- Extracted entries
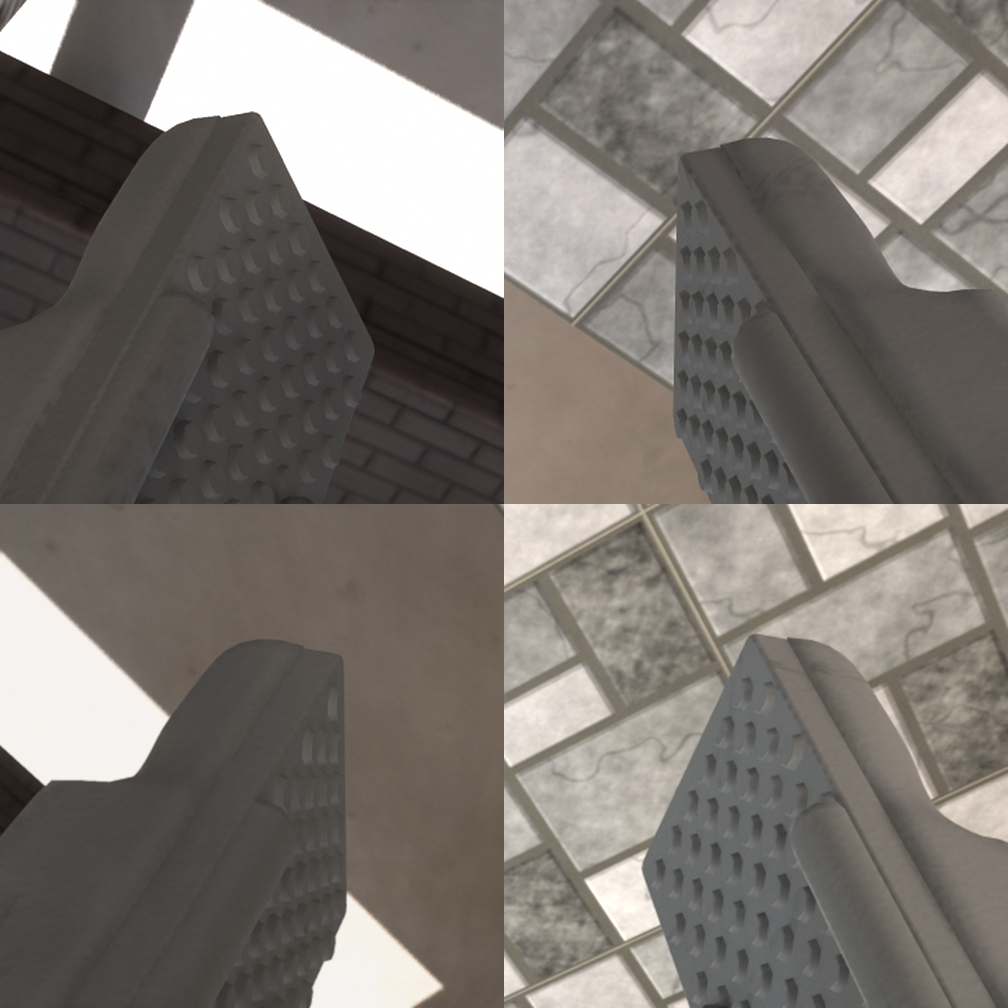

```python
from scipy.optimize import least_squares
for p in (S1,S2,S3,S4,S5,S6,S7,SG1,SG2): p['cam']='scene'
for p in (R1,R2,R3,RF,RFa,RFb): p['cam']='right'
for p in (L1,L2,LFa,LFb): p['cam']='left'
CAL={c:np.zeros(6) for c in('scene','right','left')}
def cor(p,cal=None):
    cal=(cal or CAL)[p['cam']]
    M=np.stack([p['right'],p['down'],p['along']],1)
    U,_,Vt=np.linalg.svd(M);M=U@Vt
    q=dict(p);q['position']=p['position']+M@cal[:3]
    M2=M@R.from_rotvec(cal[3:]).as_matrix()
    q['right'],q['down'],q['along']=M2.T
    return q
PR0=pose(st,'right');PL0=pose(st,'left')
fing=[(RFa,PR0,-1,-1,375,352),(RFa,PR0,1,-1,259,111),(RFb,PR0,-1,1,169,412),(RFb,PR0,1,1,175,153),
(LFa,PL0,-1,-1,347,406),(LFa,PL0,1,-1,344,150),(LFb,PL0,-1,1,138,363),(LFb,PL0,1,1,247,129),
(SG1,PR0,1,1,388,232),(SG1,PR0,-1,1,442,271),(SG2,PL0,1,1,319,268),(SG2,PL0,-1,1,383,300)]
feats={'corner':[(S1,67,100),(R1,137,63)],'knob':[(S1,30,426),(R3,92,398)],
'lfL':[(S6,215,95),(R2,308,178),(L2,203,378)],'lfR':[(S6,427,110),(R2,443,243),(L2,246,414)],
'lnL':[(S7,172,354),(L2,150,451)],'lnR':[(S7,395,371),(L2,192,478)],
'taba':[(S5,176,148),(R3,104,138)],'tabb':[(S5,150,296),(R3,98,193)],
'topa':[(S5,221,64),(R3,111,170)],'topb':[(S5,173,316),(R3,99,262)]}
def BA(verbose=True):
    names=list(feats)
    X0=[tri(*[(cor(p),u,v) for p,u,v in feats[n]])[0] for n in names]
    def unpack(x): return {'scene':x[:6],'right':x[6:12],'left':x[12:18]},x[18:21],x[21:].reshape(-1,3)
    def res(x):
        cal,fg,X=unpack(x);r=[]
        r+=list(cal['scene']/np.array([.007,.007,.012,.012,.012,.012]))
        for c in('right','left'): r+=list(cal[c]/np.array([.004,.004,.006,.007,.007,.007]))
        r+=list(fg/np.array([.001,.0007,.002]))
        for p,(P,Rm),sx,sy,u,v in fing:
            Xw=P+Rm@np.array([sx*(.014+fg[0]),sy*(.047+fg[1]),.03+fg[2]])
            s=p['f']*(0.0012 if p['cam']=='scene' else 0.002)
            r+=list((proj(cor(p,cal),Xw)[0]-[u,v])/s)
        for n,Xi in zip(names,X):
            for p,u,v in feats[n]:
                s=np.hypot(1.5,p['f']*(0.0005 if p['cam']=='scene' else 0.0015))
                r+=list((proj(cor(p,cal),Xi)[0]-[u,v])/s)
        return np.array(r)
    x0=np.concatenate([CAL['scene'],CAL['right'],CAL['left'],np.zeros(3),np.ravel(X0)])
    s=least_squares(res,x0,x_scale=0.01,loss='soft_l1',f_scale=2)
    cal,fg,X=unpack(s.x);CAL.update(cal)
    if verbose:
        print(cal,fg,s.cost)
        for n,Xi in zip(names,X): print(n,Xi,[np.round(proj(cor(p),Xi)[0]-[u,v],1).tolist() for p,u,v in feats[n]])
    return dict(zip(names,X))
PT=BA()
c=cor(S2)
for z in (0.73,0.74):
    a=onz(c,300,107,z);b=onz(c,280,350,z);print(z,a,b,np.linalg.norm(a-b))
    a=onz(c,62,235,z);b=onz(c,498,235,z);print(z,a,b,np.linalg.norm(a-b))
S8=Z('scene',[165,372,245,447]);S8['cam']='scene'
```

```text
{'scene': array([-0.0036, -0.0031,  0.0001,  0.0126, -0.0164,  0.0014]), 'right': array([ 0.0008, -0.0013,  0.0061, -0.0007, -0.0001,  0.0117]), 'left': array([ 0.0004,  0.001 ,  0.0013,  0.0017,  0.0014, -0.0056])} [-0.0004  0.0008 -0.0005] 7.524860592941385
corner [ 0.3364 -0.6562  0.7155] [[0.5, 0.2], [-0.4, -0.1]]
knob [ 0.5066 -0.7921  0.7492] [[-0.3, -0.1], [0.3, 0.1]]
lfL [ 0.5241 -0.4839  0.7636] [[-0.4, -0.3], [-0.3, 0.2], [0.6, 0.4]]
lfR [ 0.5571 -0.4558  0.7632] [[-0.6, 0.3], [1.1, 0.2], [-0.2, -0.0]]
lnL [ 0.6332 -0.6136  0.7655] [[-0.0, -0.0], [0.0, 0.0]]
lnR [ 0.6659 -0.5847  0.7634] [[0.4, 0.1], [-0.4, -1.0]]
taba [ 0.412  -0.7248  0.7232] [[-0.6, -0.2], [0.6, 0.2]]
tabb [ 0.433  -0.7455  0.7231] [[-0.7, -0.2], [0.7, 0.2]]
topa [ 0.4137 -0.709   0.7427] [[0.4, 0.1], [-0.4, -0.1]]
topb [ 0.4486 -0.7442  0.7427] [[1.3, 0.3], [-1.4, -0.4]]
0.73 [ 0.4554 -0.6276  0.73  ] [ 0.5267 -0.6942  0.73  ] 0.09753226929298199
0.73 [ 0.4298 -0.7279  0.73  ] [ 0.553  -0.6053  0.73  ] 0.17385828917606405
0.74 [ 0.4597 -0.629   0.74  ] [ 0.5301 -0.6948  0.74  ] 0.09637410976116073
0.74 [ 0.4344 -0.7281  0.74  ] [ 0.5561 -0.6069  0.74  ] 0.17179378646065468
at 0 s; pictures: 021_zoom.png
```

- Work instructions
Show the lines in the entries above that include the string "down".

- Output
    M=np.stack([p['right'],p['down'],p['along']],1)
    q['right'],q['down'],q['along']=M2.T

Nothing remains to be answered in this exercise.